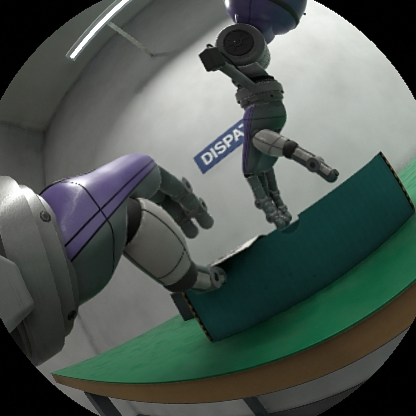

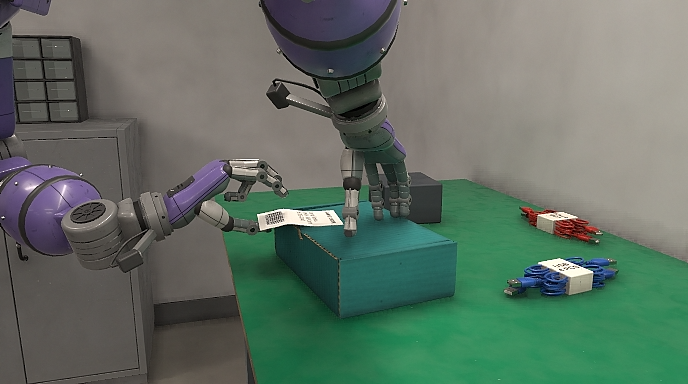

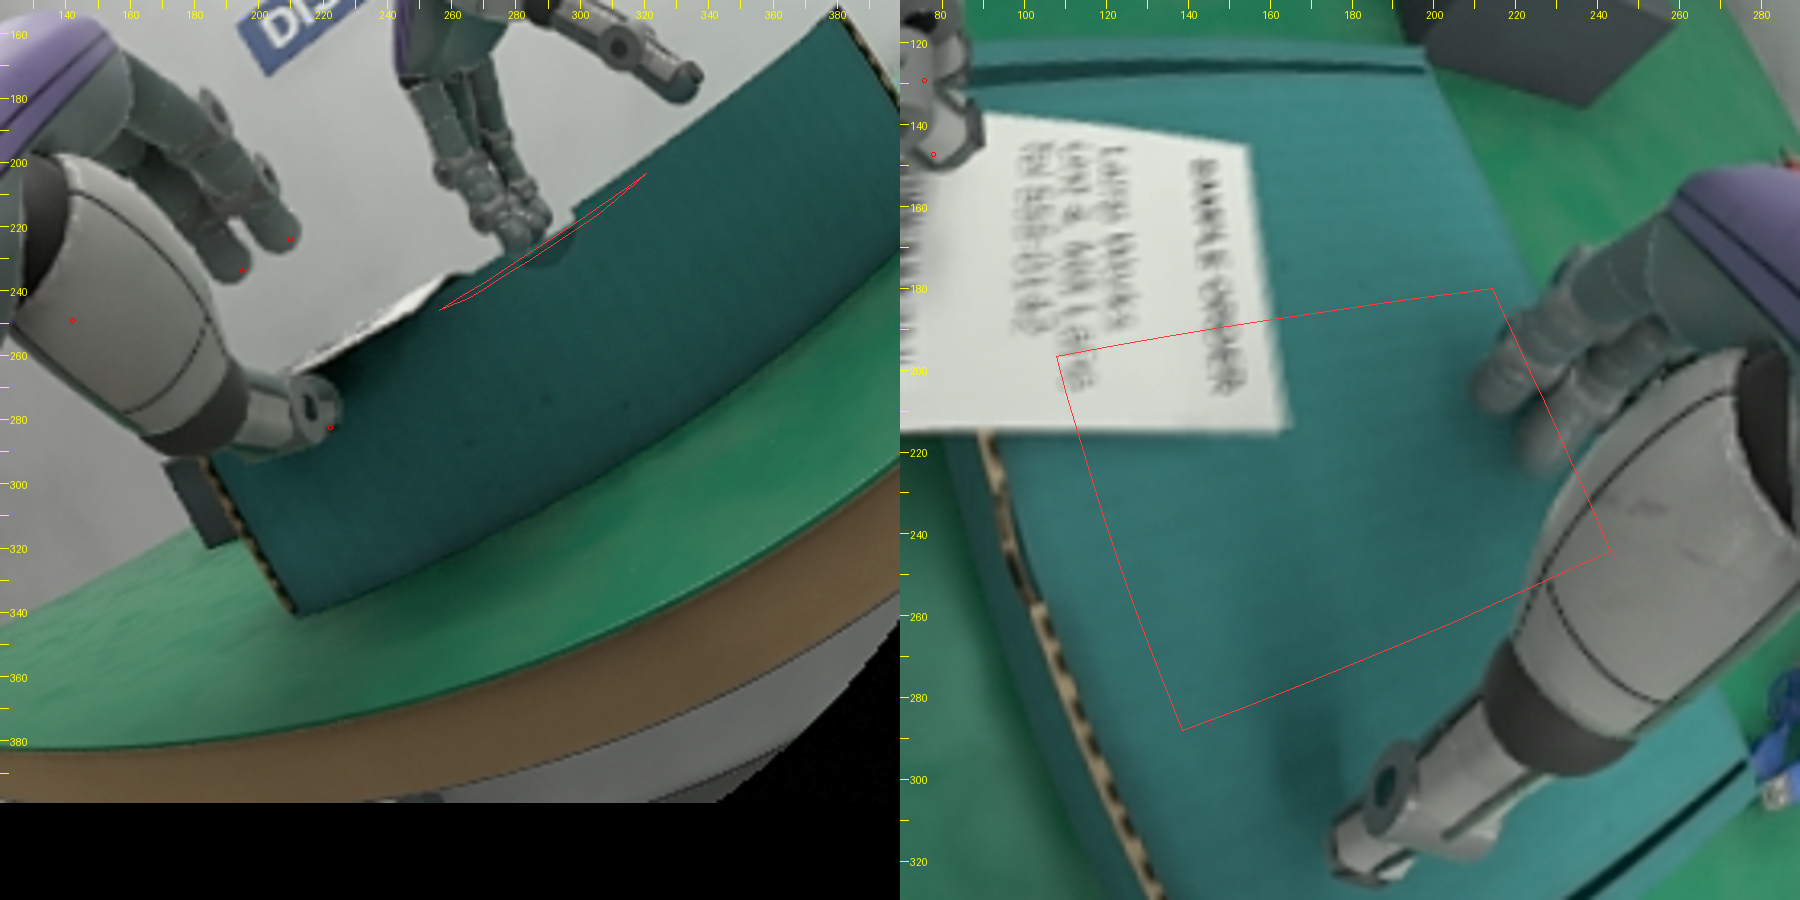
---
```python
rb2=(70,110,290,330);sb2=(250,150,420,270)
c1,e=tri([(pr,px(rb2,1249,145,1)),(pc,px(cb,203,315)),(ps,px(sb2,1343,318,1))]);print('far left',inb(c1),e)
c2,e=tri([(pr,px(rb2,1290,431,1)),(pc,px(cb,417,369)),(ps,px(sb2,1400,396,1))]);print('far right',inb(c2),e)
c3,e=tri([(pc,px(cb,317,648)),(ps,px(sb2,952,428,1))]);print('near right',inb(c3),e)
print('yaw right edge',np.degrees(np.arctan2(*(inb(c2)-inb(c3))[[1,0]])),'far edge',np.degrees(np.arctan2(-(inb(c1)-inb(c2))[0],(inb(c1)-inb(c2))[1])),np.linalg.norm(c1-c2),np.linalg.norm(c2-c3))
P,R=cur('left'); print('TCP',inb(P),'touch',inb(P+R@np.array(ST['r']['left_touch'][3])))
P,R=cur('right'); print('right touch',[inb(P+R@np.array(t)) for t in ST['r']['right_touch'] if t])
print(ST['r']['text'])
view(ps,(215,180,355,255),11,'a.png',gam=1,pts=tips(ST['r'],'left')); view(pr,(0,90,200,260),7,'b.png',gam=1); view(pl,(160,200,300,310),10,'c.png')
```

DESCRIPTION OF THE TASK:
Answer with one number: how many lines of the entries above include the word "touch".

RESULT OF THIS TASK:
2